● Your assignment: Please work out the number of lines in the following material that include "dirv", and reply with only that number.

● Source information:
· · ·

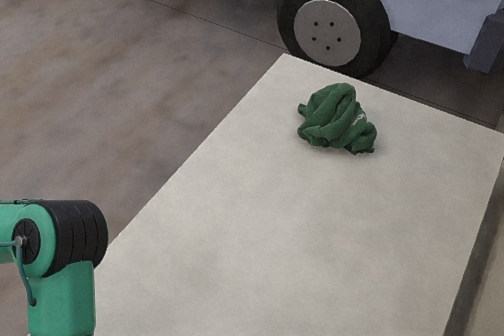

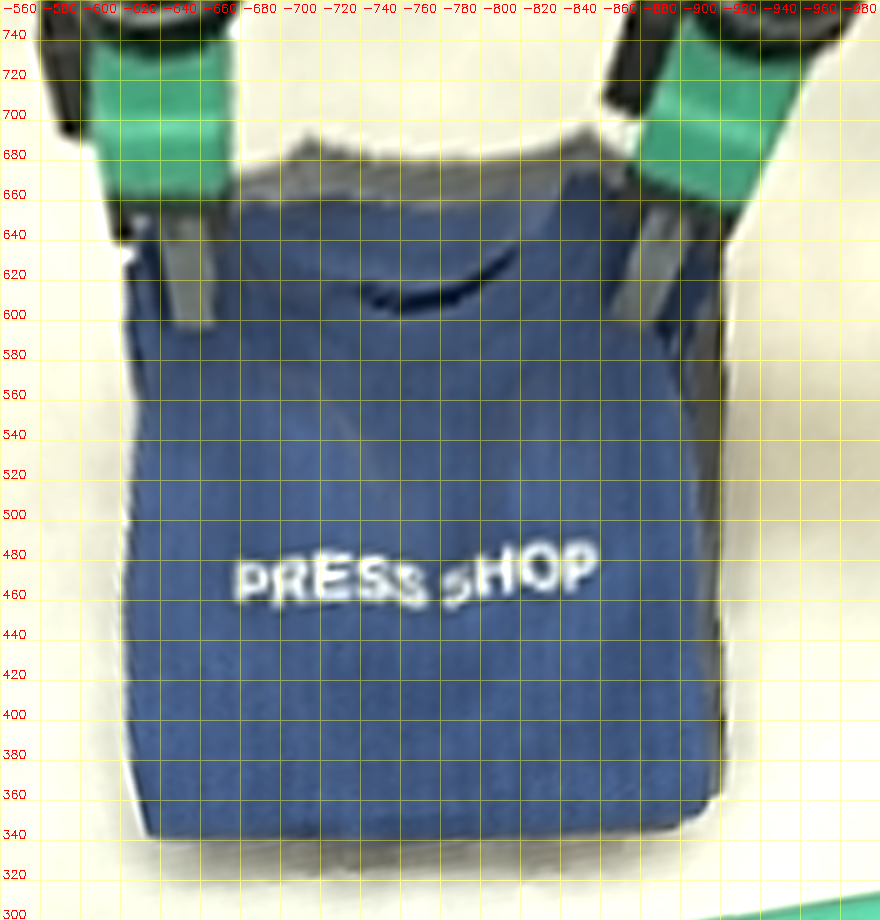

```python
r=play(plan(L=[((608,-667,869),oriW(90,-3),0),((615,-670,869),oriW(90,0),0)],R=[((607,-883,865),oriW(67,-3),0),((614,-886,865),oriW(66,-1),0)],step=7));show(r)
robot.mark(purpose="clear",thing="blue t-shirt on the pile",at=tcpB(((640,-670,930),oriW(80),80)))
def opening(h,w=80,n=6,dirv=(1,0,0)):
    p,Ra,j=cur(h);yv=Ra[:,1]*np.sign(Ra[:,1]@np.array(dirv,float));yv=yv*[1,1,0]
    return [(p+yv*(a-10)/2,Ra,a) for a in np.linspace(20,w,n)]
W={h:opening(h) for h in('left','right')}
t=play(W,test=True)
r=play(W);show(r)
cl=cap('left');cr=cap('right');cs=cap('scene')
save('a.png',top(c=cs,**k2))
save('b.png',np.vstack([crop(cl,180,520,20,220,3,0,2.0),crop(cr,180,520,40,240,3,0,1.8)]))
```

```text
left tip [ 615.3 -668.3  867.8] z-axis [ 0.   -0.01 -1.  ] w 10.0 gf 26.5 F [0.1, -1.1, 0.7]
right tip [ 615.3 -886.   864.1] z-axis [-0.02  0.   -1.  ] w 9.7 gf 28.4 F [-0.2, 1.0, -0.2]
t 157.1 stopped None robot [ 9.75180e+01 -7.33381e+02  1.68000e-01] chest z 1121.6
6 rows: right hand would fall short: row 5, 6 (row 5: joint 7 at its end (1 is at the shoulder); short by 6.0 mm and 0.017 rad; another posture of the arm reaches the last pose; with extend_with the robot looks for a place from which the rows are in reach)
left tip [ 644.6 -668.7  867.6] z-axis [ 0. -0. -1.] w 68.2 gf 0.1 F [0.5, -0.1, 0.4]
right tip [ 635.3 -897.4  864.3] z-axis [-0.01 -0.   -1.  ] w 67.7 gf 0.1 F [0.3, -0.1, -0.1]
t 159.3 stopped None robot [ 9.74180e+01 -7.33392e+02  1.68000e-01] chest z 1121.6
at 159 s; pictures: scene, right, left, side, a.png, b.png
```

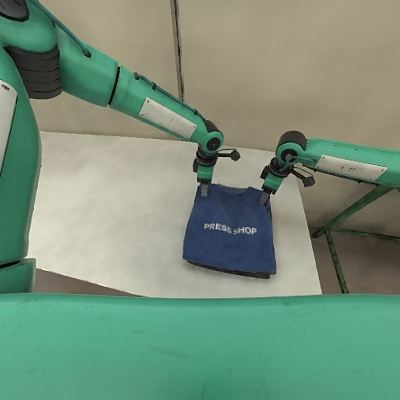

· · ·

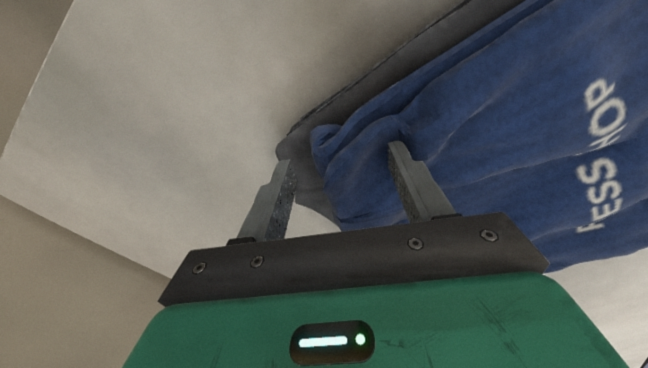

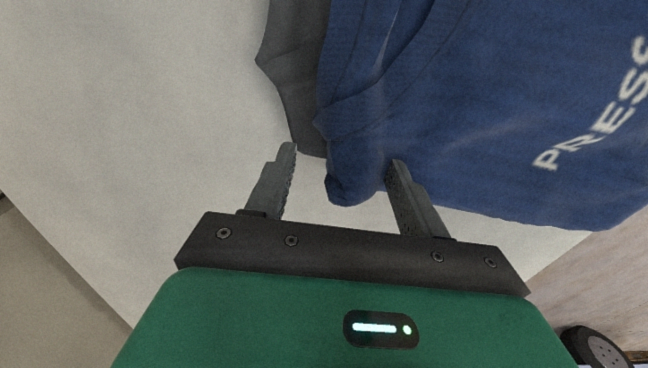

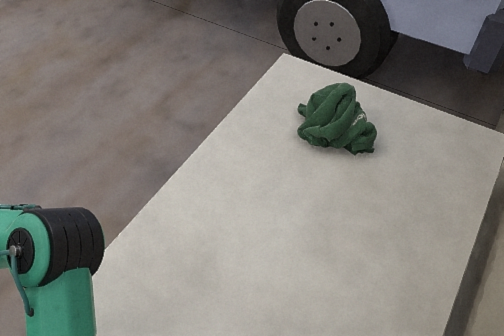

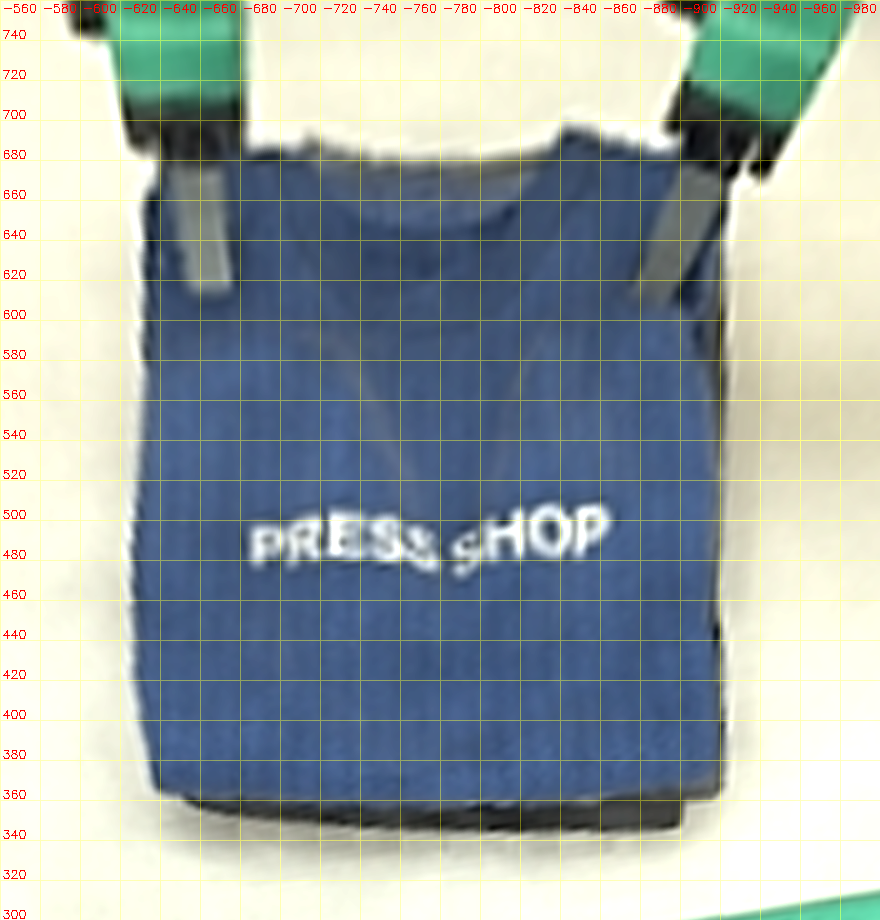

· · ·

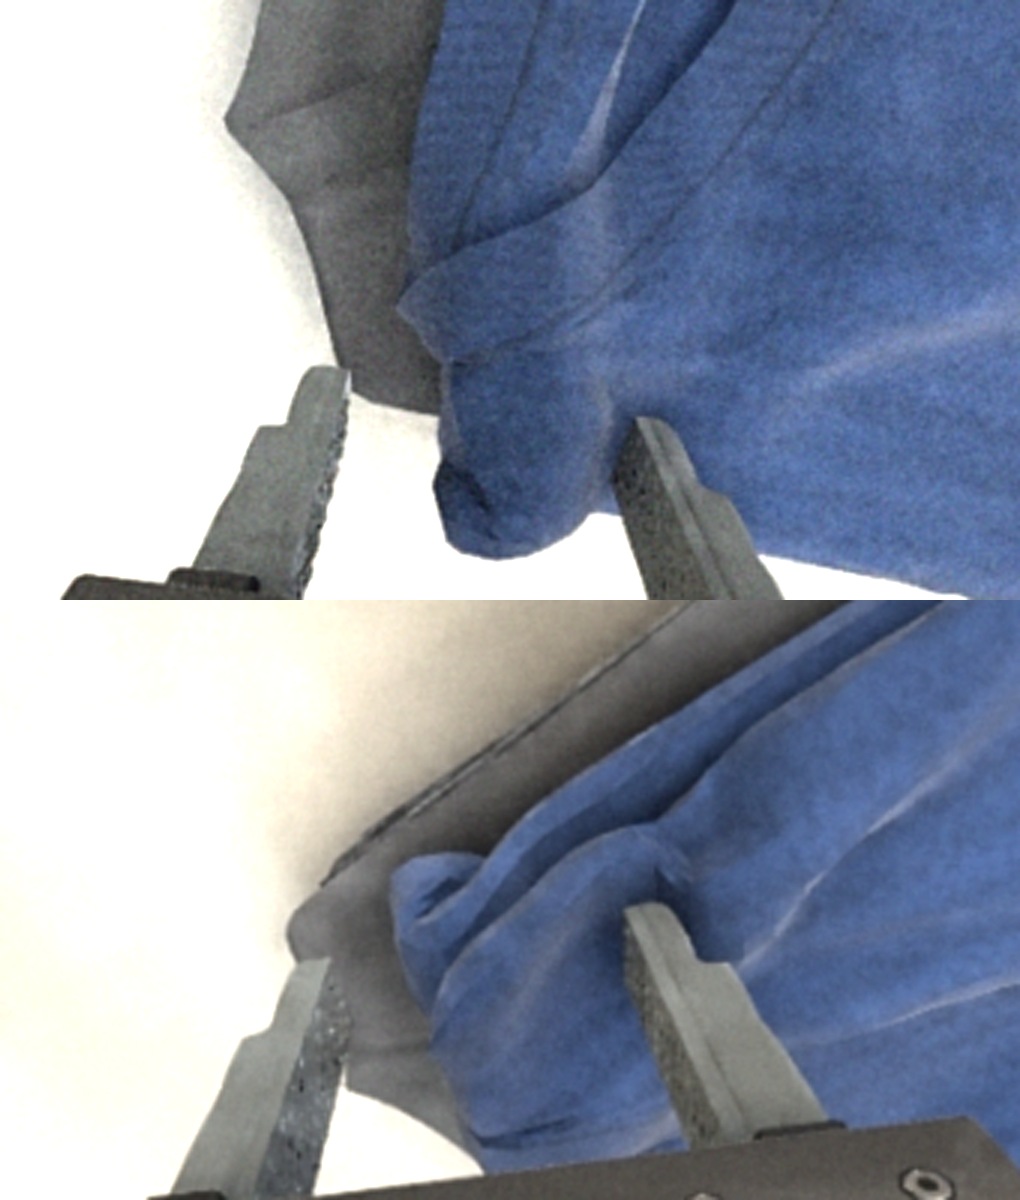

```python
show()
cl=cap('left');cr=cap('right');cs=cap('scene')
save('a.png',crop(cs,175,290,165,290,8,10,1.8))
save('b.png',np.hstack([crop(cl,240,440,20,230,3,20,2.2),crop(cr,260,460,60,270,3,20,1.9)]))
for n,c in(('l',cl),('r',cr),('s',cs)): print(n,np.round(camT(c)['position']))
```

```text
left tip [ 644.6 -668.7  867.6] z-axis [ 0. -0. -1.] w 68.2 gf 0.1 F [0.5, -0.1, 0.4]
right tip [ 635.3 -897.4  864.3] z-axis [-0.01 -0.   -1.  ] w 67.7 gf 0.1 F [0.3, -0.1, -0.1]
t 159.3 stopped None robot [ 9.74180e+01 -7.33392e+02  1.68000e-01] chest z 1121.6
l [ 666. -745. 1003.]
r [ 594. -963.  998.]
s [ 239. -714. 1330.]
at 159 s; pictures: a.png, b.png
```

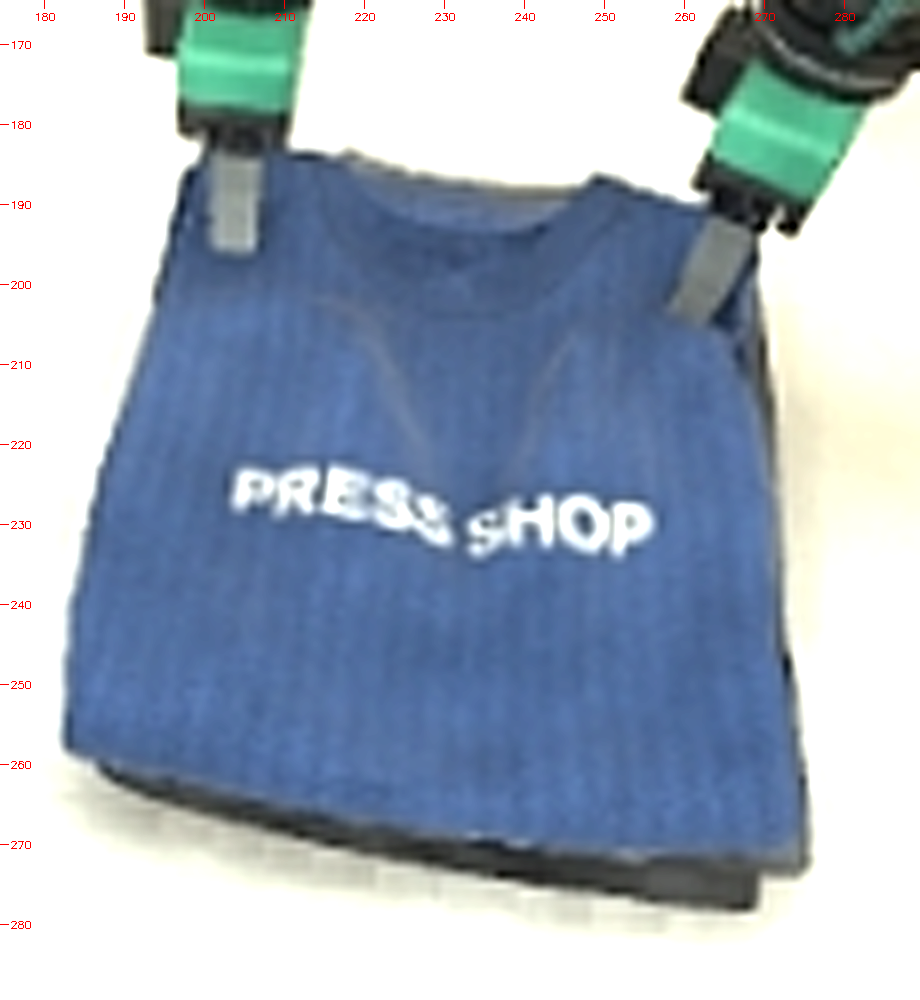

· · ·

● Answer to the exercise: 2